Towards proving strong direct product theorems


Authors: Ronen Shaltiel
Publication: 10th January 2001 16:02
Downloads: 5702


A fundamental question of complexity theory is the direct product
question. Namely weather the assumption that a function $f$ is hard on
average for some computational class (meaning that every algorithm from
the class has small advantage over random guessing when computing $f$)
entails that computing $f$ on $k$ independently chosen inputs is
exponentially harder on average.
A famous example is Yao's XOR-lemma, which gives such a result for
boolean circuits. This question has also been studied in other
computational models, such as decision trees, and communication

In Yao's XOR-lemma one assumes $f$ is hard on average for circuits of
size $s$ and concludes that
$f^{xor k}(x_1,..,x_k)=f(x_1) xor .. xor f(x_k)$
is essentially exponentially harder on average
for circuits of size $s'$.
All known proofs of this lemma have the feature that $s' < s$. In words,
the circuit which attempts to compute $f^{xor k}$ is {\em smaller} than
the circuit which attempts to compute $f$ on a single input!

This paper addresses the issue of proving {\em strong} direct product
assertions, that is ones in which $s' \approx ks$ and is in particular
{\em larger} than $s$.
Our first result is a counterexample which shows that strong direct
product assertions are simply not true. This holds for every
``reasonable'' model of computation.
While this counterexample rules out the possibility of proving strong
direct product assertions, it seems to exploit defects in the
formulation of the problem rather than show that our general intuition
for strong direct product assertions is false.

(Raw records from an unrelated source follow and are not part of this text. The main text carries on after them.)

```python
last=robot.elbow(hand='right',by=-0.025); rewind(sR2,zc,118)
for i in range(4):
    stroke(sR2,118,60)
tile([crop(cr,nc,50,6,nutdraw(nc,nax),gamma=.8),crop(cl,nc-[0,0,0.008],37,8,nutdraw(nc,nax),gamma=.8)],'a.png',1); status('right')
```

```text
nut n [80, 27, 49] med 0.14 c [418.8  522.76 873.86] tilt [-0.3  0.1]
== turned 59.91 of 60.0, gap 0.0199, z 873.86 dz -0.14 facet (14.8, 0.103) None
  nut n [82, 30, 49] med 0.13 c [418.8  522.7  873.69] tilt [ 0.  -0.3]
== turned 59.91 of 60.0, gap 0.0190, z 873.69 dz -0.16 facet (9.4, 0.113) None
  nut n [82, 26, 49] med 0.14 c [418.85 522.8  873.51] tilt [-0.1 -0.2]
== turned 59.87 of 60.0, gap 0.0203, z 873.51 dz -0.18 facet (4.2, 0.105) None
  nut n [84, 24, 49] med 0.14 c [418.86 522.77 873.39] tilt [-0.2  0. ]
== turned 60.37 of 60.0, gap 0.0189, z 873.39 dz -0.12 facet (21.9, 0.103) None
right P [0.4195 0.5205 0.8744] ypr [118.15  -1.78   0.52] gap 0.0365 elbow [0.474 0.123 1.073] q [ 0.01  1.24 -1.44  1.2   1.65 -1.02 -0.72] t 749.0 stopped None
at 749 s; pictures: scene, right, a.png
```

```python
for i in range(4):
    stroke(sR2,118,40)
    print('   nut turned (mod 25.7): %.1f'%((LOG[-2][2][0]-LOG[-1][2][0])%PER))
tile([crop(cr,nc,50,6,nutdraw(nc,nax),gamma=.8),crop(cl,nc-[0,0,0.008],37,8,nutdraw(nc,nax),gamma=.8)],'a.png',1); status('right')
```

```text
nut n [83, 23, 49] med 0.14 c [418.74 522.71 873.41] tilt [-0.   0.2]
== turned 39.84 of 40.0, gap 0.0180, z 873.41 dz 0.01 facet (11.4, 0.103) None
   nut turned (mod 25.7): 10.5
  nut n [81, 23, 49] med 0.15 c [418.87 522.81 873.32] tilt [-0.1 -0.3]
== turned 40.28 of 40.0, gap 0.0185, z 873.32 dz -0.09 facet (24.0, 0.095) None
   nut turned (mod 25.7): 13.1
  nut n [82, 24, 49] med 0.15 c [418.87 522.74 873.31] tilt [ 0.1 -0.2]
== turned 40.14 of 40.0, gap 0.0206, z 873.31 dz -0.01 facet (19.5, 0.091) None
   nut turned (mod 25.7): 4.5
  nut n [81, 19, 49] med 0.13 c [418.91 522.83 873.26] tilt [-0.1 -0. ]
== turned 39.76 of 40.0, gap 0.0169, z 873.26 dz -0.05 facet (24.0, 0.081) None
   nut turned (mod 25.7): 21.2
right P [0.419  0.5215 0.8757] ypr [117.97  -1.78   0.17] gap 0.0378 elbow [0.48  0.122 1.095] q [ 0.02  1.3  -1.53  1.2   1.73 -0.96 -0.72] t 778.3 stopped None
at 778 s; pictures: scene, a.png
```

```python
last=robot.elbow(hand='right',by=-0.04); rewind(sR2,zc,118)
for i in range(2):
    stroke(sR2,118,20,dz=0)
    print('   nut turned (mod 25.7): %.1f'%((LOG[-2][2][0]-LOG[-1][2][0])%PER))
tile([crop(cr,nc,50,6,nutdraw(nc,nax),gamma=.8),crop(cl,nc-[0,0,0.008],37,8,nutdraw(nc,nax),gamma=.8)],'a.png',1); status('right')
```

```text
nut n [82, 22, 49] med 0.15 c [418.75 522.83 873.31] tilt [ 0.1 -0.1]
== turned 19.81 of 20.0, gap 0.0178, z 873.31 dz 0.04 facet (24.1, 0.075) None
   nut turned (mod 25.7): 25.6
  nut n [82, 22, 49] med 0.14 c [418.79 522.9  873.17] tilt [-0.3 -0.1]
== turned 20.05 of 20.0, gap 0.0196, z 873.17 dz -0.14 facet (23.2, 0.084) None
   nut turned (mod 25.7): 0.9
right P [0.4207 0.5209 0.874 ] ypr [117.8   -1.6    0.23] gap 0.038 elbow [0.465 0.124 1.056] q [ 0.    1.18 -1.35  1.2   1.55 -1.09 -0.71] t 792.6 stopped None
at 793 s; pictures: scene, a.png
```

Still, in order to prove theorems with a strong direct product flavor
we must change the formulation of the question and either strengthen
the assumption or weaken the conclusion.

An example of strengthening the assumption is given in our second result
in which we prove that if a function $f$ is proved to be hard on average
for $c$-bit communication protocols via the ``discrepancy method'' then
$f^{xor k}$ is exponentially harder on average for $\Omega(kc)$-bit
communication protocols. This follows by showing that
$disc(f^{xor k})=disc(f)^{\Omega(k)}$ which we prove using algebraic
techniques inspired by a paper of Nisan and Wigderson.

As for weakening the conclusion, we introduce the notion of {\em fair}
algorithms which restricts the algorithm attempting to compute
$f^{xor k}$ to spend its computational resource evenly between the $k$
Our third result is an optimal direct product theorem for fair decision trees.
We show that if $f$ is hard on average for depth $d$ decision trees
then $f^{xor k}$ is exponentially harder for fair decision trees
of depth $kd$.
It is our hope that these notions could be extended to stronger
computational models.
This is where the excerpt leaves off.